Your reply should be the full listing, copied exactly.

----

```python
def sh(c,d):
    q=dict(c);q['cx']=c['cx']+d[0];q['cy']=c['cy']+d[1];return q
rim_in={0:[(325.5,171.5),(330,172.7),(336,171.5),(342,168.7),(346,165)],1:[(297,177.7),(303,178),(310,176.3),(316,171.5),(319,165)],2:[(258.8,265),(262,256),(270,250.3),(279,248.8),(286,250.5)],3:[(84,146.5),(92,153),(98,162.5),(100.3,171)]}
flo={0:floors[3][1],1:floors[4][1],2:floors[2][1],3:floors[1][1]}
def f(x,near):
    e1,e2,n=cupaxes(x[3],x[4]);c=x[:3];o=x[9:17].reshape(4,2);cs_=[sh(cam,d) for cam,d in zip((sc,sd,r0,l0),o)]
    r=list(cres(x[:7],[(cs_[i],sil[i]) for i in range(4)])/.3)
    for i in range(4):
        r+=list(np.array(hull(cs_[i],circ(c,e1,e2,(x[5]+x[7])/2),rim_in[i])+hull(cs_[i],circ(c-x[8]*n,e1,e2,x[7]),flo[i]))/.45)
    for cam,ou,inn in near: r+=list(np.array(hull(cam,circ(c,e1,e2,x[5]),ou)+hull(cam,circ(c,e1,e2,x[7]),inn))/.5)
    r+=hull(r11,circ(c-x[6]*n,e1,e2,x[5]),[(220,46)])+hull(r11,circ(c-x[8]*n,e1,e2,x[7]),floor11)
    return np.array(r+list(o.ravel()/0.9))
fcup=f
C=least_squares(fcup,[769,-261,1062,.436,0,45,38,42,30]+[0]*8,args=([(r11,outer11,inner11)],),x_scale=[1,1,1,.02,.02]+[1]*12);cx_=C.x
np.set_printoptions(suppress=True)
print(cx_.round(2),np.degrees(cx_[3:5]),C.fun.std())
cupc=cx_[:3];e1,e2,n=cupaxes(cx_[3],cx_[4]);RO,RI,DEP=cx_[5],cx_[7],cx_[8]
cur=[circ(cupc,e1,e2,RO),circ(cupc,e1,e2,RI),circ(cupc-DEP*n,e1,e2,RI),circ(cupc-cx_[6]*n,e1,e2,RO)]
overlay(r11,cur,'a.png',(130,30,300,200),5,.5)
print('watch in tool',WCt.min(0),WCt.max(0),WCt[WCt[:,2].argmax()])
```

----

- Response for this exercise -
```python
def sh(c,d):
    q=dict(c);q['cx']=c['cx']+d[0];q['cy']=c['cy']+d[1];return q
rim_in={0:[(325.5,171.5),(330,172.7),(336,171.5),(342,168.7),(346,165)],1:[(297,177.7),(303,178),(310,176.3),(316,171.5),(319,165)],2:[(258.8,265),(262,256),(270,250.3),(279,248.8),(286,250.5)],3:[(84,146.5),(92,153),(98,162.5),(100.3,171)]}
flo={0:floors[3][1],1:floors[4][1],2:floors[2][1],3:floors[1][1]}
def f(x,near):
    e1,e2,n=cupaxes(x[3],x[4]);c=x[:3];o=x[9:17].reshape(4,2);cs_=[sh(cam,d) for cam,d in zip((sc,sd,r0,l0),o)]
    r=list(cres(x[:7],[(cs_[i],sil[i]) for i in range(4)])/.3)
    for i in range(4):
        r+=list(np.array(hull(cs_[i],circ(c,e1,e2,(x[5]+x[7])/2),rim_in[i])+hull(cs_[i],circ(c-x[8]*n,e1,e2,x[7]),flo[i]))/.45)
    for cam,ou,inn in near: r+=list(np.array(hull(cam,circ(c,e1,e2,x[5]),ou)+hull(cam,circ(c,e1,e2,x[7]),inn))/.5)
    r+=hull(r11,circ(c-x[6]*n,e1,e2,x[5]),[(220,46)])+hull(r11,circ(c-x[8]*n,e1,e2,x[7]),floor11)
    return np.array(r+list(o.ravel()/0.9))
fcup=f
C=least_squares(fcup,[769,-261,1062,.436,0,45,38,42,30]+[0]*8,args=([(r11,outer11,inner11)],),x_scale=[1,1,1,.02,.02]+[1]*12);cx_=C.x
np.set_printoptions(suppress=True)
print(cx_.round(2),np.degrees(cx_[3:5]),C.fun.std())
cupc=cx_[:3];e1,e2,n=cupaxes(cx_[3],cx_[4]);RO,RI,DEP=cx_[5],cx_[7],cx_[8]
cur=[circ(cupc,e1,e2,RO),circ(cupc,e1,e2,RI),circ(cupc-DEP*n,e1,e2,RI),circ(cupc-cx_[6]*n,e1,e2,RO)]
overlay(r11,cur,'a.png',(130,30,300,200),5,.5)
print('watch in tool',WCt.min(0),WCt.max(0),WCt[WCt[:,2].argmax()])
```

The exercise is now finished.